Mme Jacqueline Gourault, rapporteur. Très bien !

M. le président. La parole est à M. Gérard Collomb.

M. Gérard Collomb. Deux minutes, c’est peu pour construire une métropole de deux millions d’habitants…

Je suis de ceux qui préconisent de bouger, car la réalité a changé. Lorsque je regarde l’agglomération lyonnaise – non pas ses institutions, mais le quotidien de celles et de ceux qui l’habitent –, je vois qu’elle s’étend aujourd’hui sur quatre départements. Notre aéroport, quant à lui, s’étend sur trois départements. Nous ne pouvons donc pas rester statiques.

Cela étant, madame le ministre, il vous faut rassurer nos collègues qui voient, derrière ce grand projet de réforme, la volonté de modifier les modes de scrutin. (M. Dominique Braye proteste.) Vous le savez bien, il y a toujours des gens que le doute habite …

M. Dominique Braye. Mais vous n’en faites pas partie ! (Sourires.)

M. Gérard Collomb. Le mode de scrutin régional actuel, par exemple, permet d’élaborer des projets globaux d’envergure, qui sont stratégiques pour notre pays, loin de ces projets qui ne seraient qu’un saupoudrage à l’échelle de « supercantons ».

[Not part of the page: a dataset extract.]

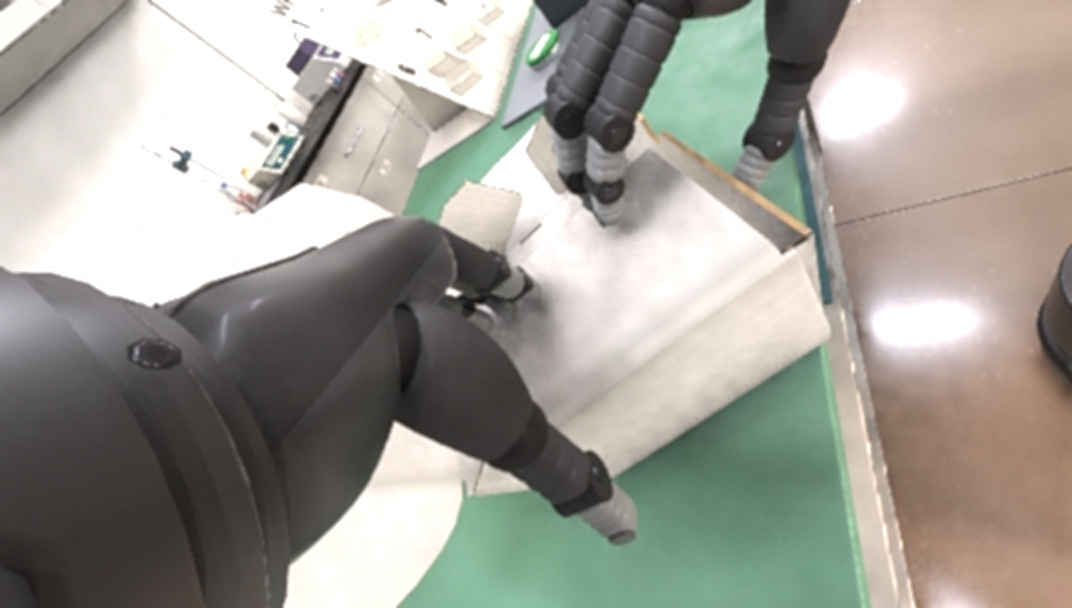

En outre, comme le rapport d’étape de la mission temporaire le montre bien, si nous voulons progresser et mener à bien la réforme, il faut que la diversité des territoires appelle une diversité des solutions. À cet égard, j’aime beaucoup le mot de Fernand Braudel, rapporté par Jean-Pierre Chevènement : « la France se nomme diversité ».

M. le président. Veuillez conclure !

M. Gérard Collomb. On ne peut en effet pas traiter les départements à dominante rurale comme les départements à dominante urbaine.

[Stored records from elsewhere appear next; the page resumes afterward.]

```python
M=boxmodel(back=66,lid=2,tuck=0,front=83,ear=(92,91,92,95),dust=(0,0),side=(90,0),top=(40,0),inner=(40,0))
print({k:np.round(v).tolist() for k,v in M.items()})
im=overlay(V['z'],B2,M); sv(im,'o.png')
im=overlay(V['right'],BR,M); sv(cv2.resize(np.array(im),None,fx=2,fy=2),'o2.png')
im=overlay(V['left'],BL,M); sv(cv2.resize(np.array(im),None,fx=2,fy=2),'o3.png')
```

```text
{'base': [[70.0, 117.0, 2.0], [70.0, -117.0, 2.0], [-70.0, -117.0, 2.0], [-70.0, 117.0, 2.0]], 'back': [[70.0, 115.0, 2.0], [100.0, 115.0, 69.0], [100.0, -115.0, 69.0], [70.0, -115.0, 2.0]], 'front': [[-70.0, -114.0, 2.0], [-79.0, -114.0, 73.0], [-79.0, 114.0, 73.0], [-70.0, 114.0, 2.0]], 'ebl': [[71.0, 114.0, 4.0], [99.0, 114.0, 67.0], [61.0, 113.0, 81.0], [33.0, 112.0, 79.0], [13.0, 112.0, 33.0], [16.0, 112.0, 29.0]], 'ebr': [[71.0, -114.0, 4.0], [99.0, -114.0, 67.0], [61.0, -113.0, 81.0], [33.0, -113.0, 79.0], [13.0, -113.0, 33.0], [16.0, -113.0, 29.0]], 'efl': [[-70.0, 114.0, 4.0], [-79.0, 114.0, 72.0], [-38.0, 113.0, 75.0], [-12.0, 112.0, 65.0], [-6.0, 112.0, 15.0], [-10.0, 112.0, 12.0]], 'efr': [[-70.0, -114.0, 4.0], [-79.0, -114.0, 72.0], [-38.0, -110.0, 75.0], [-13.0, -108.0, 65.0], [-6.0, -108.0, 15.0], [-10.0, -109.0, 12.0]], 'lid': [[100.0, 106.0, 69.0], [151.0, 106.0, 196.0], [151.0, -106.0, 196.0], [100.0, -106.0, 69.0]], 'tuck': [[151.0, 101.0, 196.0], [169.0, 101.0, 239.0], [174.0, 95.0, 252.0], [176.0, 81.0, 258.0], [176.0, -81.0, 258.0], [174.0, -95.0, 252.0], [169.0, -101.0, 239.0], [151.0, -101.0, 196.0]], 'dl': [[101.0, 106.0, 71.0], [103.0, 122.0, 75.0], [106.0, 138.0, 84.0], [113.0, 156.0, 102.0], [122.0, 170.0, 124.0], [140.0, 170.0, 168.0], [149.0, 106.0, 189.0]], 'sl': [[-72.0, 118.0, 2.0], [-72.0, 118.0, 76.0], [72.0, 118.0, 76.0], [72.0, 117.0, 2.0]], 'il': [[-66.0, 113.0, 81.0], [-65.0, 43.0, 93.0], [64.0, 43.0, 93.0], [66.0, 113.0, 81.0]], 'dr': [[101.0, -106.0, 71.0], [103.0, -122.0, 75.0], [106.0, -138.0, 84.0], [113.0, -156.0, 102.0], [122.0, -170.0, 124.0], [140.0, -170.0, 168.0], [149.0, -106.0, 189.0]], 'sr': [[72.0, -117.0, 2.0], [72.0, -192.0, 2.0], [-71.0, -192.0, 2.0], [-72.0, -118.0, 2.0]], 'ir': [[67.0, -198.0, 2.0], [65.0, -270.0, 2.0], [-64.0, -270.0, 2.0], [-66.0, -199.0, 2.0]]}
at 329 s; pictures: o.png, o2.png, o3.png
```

M. Gérard Collomb. M. Mercier a très justement mis l’accent sur ce point, tout à l’heure.

Enfin, vos métropoles ont 400 000 habitants ; la communauté urbaine de Lyon, quant à elle, compte déjà 1,3 million d’habitants. Nous voulons donc essayer de constituer une « supermétropole » comprenant à la fois – tous les partenaires en sont d’accord – la communauté urbaine de Lyon, Saint-Étienne métropole, la communauté d’agglomération des pays isérois. C’est à cette condition que nous serons compétitifs face à des villes comme Turin, Milan ou Manchester. Bref, nous pourrons alors rivaliser avec les grandes métropoles européennes. C’est un enjeu fondamental pour notre pays.

Le débat est donc non pas simplement national, mais également européen. (Applaudissements sur les travées du groupe socialiste.)

M. le président. La parole est à Mme le ministre.

Mme Michèle Alliot-Marie, ministre. L’objectif principal de cette réforme est de permettre à notre démocratie républicaine d’être plus vivante et plus en rapport avec le XXIe siècle, en renforçant le poids et le rôle de nos collectivités dans la vie économique et sociale, dans le cadre d’une concurrence européenne et mondiale.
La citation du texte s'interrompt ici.